For emission line of atomic hydrogen from $$n_i = 8$$ to $$n_f = n$$, the plot of wave number $$\bar{\nu}$$ against $$\frac{1}{n^2}$$ will be: (The Rydberg constant, $$R_H$$ is in wave number unit)

We begin with the well-known Rydberg formula for the spectrum of atomic hydrogen. In terms of wave number (the reciprocal of wavelength) the formula is stated as

$$\bar{\nu}=R_H\left(\dfrac{1}{n_f^{\,2}}-\dfrac{1}{n_i^{\,2}}\right)$$

Here $$n_i$$ is the principal quantum number of the initial (higher) level and $$n_f$$ is that of the final (lower) level.

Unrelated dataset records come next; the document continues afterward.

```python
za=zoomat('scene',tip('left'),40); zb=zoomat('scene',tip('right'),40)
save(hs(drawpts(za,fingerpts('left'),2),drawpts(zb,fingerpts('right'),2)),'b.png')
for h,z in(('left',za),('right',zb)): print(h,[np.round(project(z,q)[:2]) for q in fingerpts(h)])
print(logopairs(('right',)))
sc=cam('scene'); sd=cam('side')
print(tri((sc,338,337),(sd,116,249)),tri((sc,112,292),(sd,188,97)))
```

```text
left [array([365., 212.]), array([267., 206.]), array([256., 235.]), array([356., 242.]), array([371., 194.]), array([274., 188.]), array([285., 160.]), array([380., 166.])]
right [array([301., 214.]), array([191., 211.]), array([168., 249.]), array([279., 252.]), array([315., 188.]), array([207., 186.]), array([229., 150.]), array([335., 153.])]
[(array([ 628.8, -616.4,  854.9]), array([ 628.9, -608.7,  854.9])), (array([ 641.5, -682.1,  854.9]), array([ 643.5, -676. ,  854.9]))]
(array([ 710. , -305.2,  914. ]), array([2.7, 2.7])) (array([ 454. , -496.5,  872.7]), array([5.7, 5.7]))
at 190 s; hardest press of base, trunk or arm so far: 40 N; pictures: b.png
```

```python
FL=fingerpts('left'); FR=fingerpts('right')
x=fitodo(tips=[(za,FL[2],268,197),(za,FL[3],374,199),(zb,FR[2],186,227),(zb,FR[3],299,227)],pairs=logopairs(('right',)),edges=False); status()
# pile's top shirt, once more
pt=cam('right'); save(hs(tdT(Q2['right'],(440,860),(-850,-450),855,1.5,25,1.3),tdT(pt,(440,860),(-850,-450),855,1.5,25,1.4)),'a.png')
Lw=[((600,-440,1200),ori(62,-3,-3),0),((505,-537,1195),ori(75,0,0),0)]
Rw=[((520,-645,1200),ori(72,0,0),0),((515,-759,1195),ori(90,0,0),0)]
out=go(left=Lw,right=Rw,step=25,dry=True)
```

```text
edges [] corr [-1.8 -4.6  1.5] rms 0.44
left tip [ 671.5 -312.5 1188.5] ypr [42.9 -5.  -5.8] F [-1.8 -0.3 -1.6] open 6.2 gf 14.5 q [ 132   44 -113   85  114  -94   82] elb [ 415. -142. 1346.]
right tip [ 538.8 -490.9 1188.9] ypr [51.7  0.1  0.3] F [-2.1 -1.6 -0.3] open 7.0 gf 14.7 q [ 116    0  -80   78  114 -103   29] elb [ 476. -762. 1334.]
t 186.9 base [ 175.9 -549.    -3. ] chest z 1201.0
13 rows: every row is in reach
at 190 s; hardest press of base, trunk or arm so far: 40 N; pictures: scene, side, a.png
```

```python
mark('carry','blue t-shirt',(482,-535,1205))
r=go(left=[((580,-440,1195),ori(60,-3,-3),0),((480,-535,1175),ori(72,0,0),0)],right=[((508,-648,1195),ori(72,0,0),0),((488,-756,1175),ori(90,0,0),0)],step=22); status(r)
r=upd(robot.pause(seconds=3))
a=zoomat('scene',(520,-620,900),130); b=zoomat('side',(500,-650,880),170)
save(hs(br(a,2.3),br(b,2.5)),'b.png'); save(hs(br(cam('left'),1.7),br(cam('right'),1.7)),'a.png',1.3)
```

For the emission line mentioned in the problem we have the fixed initial level $$n_i = 8$$ and the variable final level $$n_f = n$$, where obviously $$n<8$$ because energy is being released.

Substituting $$n_i = 8$$ into the formula we get

$$\bar{\nu}=R_H\left(\dfrac{1}{n^{2}}-\dfrac{1}{8^{2}}\right)$$

Since $$8^{2}=64$$, the expression simplifies step by step as follows:

$$\bar{\nu}=R_H\left(\dfrac{1}{n^{2}}-\dfrac{1}{64}\right)$$ $$\bar{\nu}=R_H\left(\dfrac{1}{n^{2}}\right)-R_H\left(\dfrac{1}{64}\right)$$ $$\bar{\nu}=R_H\left(\dfrac{1}{n^{2}}\right)-\dfrac{R_H}{64}$$

Let us now introduce the variable

$$x=\dfrac{1}{n^{2}}$$

Re-writing the result in terms of this new variable gives

$$\bar{\nu}=R_H\,x-\dfrac{R_H}{64}$$

We can see clearly that the right-hand side is of the form $$y=mx+c$$, where the dependent variable is $$y=\bar{\nu}$$, the independent variable is $$x=\dfrac{1}{n^{2}}$$, the slope (or gradient) is $$m=R_H$$, and the y-intercept is $$c=-\dfrac{R_H}{64}$$.

Thus, the graph of $$\bar{\nu}$$ versus $$\dfrac{1}{n^{2}}$$ is a straight line (i.e. linear), and the slope of this straight line is positive and equal to $$R_H$$.

Hence, the correct answer is Option C.